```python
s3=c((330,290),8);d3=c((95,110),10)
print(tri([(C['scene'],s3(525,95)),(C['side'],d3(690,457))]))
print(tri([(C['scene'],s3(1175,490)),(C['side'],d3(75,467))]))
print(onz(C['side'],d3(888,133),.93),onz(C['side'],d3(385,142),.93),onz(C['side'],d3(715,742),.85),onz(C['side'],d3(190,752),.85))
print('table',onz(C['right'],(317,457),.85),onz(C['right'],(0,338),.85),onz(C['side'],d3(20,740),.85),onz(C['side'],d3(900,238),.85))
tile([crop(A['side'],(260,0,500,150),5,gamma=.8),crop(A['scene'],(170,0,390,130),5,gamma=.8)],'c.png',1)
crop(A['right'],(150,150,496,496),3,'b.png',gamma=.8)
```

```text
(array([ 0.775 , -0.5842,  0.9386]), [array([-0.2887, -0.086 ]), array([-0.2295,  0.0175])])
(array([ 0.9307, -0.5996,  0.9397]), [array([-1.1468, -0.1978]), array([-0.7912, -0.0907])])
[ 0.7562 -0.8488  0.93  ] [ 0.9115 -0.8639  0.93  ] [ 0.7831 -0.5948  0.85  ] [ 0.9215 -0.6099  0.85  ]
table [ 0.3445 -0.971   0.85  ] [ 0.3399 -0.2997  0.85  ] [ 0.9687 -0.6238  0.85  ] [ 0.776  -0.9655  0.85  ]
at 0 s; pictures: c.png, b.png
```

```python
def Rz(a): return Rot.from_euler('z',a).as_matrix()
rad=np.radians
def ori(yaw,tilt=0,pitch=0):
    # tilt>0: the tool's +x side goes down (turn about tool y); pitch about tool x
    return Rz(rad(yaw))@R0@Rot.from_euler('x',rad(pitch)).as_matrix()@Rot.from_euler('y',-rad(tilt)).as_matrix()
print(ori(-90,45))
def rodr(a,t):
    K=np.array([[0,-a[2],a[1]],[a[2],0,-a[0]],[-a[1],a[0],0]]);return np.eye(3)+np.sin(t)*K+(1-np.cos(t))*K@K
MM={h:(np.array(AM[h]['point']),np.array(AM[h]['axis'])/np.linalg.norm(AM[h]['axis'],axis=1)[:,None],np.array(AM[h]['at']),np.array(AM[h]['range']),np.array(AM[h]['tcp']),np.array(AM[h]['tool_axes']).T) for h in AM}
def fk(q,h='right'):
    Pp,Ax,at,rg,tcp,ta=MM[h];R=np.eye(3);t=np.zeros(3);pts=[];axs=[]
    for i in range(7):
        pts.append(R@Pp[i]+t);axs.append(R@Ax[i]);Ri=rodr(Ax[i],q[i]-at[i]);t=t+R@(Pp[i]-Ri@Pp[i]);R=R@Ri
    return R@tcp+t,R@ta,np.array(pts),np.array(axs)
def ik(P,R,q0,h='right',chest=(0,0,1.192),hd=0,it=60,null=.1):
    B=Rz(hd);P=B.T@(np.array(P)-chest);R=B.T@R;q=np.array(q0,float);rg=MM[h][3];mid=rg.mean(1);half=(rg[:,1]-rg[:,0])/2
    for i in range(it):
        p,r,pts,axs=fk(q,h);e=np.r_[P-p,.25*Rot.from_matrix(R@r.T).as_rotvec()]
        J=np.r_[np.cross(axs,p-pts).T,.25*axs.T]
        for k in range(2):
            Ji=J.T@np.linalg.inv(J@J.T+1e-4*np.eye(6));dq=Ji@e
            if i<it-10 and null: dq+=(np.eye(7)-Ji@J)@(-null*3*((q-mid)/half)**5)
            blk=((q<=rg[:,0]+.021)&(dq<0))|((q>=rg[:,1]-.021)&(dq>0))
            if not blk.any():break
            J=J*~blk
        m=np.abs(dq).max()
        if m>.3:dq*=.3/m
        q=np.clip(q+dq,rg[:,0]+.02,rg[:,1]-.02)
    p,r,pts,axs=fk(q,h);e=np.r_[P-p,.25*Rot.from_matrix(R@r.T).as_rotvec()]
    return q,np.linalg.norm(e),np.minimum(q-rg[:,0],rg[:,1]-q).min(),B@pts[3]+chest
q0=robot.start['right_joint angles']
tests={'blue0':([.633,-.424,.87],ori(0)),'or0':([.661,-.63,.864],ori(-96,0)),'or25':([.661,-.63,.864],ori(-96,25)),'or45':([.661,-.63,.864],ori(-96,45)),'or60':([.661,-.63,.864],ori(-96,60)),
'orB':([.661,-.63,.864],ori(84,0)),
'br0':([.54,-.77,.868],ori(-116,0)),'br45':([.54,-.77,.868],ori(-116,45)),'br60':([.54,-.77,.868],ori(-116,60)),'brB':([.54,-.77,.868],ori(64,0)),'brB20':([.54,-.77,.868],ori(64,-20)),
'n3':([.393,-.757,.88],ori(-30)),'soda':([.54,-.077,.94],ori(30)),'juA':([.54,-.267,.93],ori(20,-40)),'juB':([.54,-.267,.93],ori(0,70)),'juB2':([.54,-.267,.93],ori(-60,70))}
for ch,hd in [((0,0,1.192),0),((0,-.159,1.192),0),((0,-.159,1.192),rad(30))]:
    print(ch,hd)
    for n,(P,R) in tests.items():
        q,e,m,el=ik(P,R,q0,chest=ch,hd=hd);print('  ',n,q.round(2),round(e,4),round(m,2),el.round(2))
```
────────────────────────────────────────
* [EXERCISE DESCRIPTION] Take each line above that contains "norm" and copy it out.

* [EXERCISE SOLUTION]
MM={h:(np.array(AM[h]['point']),np.array(AM[h]['axis'])/np.linalg.norm(AM[h]['axis'],axis=1)[:,None],np.array(AM[h]['at']),np.array(AM[h]['range']),np.array(AM[h]['tcp']),np.array(AM[h]['tool_axes']).T) for h in AM}
    return q,np.linalg.norm(e),np.minimum(q-rg[:,0],rg[:,1]-q).min(),B@pts[3]+chest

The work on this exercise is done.